British Airways owner launches £600m bond backed by aircraft

City A.M. Reporter
BRITISH Airways (BA) launched a £603m asset-backed bond yesterday, the first from a UK airline using new planes as collateral, a year after it was forced to cancel a debt issue backed by landing slots and US routes due to lack of demand.

BA, owned by International Airlines Group, said the bonds, or enhanced equipment trust certificates (EETCs), were backed by 14 Boeing and Airbus planes due for delivery over the next year.

EETCs are a common form of financing for North American airlines, with US Airways raising hundreds of millions of dollars through them in recent years.

Enrique Dupuy, IAG’s finance chief, said the issue marked a “strategic milestone” for the group, which has long been looking to diversify its sources of funding.

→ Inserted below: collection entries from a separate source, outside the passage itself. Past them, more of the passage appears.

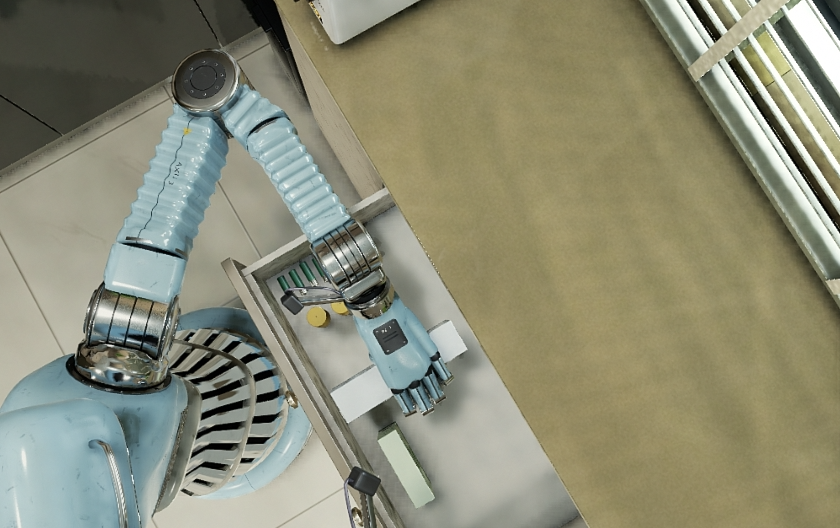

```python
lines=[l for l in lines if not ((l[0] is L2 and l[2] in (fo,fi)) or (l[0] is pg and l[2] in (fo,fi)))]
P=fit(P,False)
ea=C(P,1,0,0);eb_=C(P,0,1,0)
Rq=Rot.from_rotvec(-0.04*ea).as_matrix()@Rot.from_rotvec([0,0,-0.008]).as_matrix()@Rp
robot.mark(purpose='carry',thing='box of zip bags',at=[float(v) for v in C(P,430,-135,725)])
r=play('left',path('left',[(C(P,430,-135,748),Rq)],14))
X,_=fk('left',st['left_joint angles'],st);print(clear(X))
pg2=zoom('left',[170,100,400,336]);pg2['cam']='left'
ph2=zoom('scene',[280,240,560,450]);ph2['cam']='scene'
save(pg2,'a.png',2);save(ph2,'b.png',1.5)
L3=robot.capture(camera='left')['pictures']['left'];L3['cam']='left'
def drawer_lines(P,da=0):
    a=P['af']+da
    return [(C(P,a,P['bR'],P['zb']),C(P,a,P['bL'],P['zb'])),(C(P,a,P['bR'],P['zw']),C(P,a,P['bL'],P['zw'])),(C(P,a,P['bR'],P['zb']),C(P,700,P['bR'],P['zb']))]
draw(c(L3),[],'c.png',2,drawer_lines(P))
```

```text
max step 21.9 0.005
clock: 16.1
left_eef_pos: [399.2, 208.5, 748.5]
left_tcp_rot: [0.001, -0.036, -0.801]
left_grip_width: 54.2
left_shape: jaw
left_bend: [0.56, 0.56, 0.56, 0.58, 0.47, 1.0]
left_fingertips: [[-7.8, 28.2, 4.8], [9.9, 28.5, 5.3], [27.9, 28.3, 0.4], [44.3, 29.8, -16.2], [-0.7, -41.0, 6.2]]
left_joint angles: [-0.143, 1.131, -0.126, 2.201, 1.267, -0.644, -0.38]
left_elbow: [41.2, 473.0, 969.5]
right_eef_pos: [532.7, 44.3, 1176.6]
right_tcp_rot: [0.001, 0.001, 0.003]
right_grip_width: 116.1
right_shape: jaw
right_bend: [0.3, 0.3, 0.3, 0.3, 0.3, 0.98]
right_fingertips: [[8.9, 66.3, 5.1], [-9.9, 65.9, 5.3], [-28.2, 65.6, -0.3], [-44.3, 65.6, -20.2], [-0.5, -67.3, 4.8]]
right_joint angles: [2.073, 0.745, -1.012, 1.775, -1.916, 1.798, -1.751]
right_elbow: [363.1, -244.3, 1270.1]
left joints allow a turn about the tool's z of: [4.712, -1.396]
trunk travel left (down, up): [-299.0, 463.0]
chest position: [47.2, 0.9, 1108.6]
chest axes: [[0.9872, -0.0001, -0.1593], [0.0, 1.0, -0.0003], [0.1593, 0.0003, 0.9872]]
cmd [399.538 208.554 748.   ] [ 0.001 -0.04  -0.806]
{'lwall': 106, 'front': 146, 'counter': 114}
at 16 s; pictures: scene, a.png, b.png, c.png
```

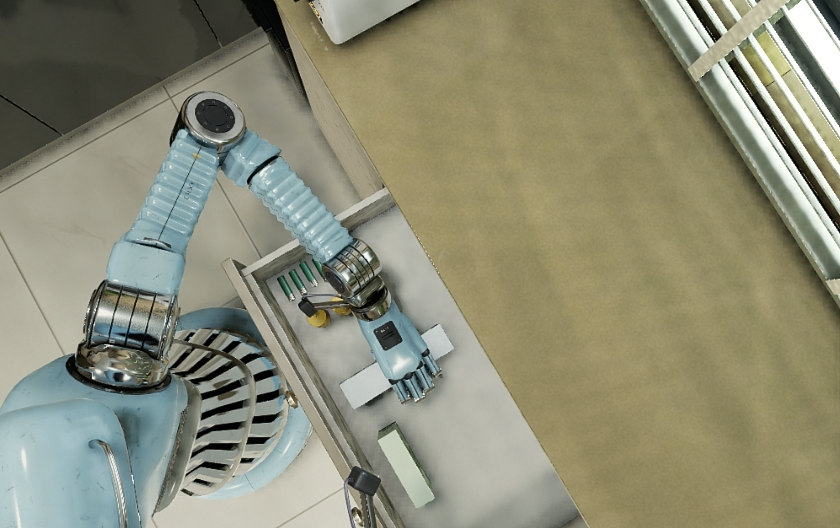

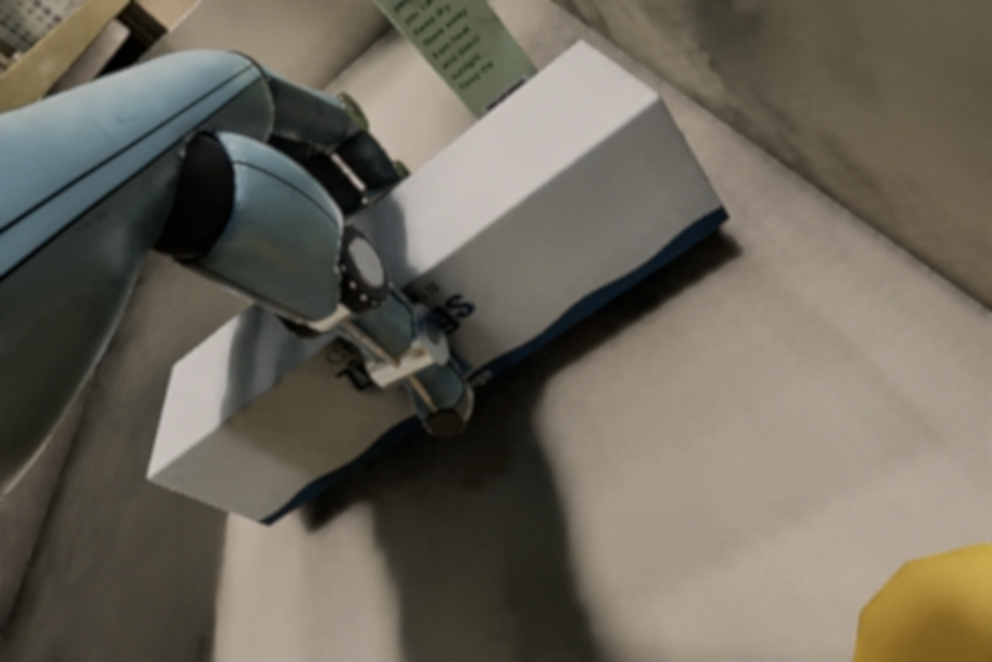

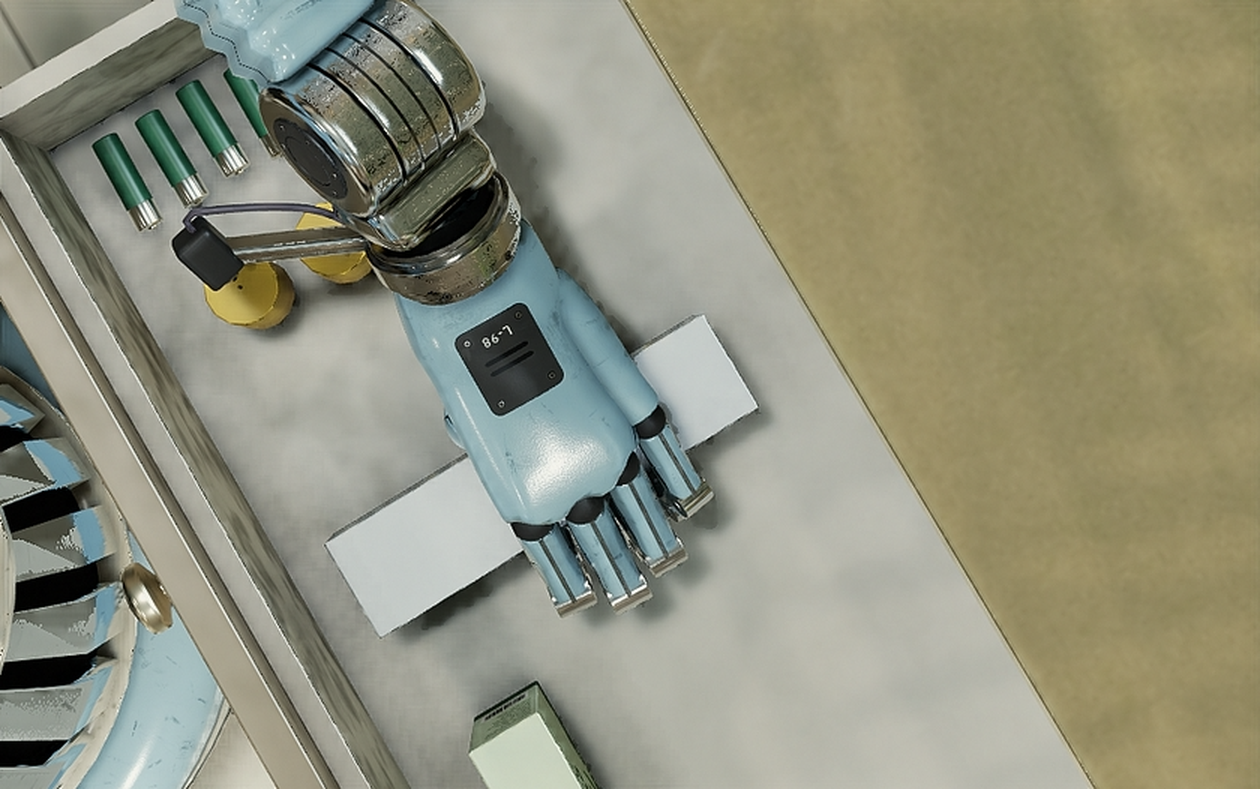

Last year’s cancelled bond – backed by take-off and landing slots at London’s Heathrow airport, routes between London City Airport and JFK in New York and two leased Airbus planes – was to have raised £250m.

This year, however, IAG successfully raised €390m (£331m) through a convertible bond to help to fund the purchase of Spanish low-cost carrier Vueling.

“BA is in the midst of its fleet renewal and while this bond issue will help finance that, what IAG really wants is to diversify its forms of financing,” said BPI analyst Guilherme Macedo Sampaio. The EETC will cost BA some £29.2m, he said.

BA said the EETC’s class A bonds have an annual coupon, payable quarterly, of 4.625 per cent, while the class B bonds have an annual coupon, payable quarterly, of 5.625 per cent.